Stories of mysterious tunnels etc abound, that's also the case down here being in mining country and all that, most of these "tunnels" never existed and the ones that did would not have been a mystery for long, stories of secret tunnels being excavated for miles and miles unnoticed are just that...stories...

Lawrence.

russell_w_b 5th Sep 2019 9:50 pm

Re: Radio In WW2
 
Suggest you get hold of David Lampe's 'The Last Ditch' to learn about the Aux. Units. Several books have been written since, but not half as good.

Just after WWII a 'spy hut' was discovered hidden in the woods above Thirlmere, when the Forestry Commission took over the land from the Water Board. Within the hut was a transmitter and code-books. This was written up in an article in 'Cumbria' magazine in February 1977 by Mollie Hargreaves.

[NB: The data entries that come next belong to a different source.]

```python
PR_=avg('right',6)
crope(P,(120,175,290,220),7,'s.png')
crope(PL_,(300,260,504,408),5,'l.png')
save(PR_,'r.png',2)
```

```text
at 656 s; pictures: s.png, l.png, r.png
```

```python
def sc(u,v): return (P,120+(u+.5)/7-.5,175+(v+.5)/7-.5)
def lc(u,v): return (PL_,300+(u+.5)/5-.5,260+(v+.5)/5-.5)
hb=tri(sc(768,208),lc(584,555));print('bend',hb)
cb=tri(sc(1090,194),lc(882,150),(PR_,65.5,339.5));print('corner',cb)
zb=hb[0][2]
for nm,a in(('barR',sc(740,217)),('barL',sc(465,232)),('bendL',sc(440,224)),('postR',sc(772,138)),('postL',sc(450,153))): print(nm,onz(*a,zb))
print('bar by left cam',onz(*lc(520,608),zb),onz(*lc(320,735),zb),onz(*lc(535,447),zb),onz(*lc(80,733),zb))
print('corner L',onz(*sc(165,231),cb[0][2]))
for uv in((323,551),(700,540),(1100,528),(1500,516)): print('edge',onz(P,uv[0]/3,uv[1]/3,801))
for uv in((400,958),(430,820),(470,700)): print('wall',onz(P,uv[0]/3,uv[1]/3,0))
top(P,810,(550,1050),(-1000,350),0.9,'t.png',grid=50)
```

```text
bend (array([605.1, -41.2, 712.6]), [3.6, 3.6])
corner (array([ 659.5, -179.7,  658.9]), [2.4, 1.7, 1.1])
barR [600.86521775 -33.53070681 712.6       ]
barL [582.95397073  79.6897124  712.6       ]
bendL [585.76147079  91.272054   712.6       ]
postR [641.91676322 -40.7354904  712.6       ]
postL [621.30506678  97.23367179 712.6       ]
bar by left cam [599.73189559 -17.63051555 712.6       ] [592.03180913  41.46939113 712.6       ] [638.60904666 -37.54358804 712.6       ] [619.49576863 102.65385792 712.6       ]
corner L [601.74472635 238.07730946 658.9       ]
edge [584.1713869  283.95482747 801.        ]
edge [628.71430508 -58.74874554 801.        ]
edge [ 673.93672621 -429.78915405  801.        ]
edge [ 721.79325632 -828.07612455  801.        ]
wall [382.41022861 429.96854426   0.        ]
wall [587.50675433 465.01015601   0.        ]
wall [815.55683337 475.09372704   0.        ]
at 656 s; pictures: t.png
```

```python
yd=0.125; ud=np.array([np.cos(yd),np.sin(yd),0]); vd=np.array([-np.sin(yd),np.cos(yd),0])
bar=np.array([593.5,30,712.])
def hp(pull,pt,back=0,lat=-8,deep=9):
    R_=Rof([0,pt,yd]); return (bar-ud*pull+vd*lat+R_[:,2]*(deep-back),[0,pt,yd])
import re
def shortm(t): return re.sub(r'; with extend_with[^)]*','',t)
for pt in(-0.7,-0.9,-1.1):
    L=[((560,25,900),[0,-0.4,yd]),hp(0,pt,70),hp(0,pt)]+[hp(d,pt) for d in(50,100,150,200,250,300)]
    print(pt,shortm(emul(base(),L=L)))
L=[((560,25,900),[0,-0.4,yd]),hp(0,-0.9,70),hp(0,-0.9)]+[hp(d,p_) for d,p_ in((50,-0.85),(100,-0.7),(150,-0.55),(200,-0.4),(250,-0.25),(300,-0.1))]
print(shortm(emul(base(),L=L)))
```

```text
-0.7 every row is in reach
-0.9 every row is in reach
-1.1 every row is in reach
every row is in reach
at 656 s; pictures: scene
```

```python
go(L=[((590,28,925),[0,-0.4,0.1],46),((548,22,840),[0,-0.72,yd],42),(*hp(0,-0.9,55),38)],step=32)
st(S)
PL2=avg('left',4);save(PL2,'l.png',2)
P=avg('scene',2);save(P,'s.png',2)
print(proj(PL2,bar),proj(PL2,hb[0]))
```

In 'The Last Ditch', an Aux. Unit radio station near Dalton-in-Furness is alluded to and I reckon this hut above Thirlmere was part of the network.

G6Tanuki 6th Sep 2019 2:24 pm

Re: Radio In WW2
 
There was intended to be quite an extensive radio-network linking Auxiliary Units; called the TRD, see here:

http://www.auxunit.org.uk/ausignals.htm

and

https://www.coleshillhouse.com/speci.../trd-radio.php

I believe there was also a much more-powerful transmitter used in some situations, which used a pair of 807s in a self-excited oscillator! and the base-sites for these were provided with a little generator powered by a Villiers two-stroke-engine (as used on lawn mowers) to recharge the batteries.

HamishBoxer 6th Sep 2019 3:26 pm

Re: Radio In WW2
 
I remember many years ago seeing those battery charging units for sale in Doncaster ,amongst other places.

The shop was John Burleys,who lived in Sprotborough,Doncaster.Sold R109,s at 50 Shillings each,new and sealed.I had one on my push bike!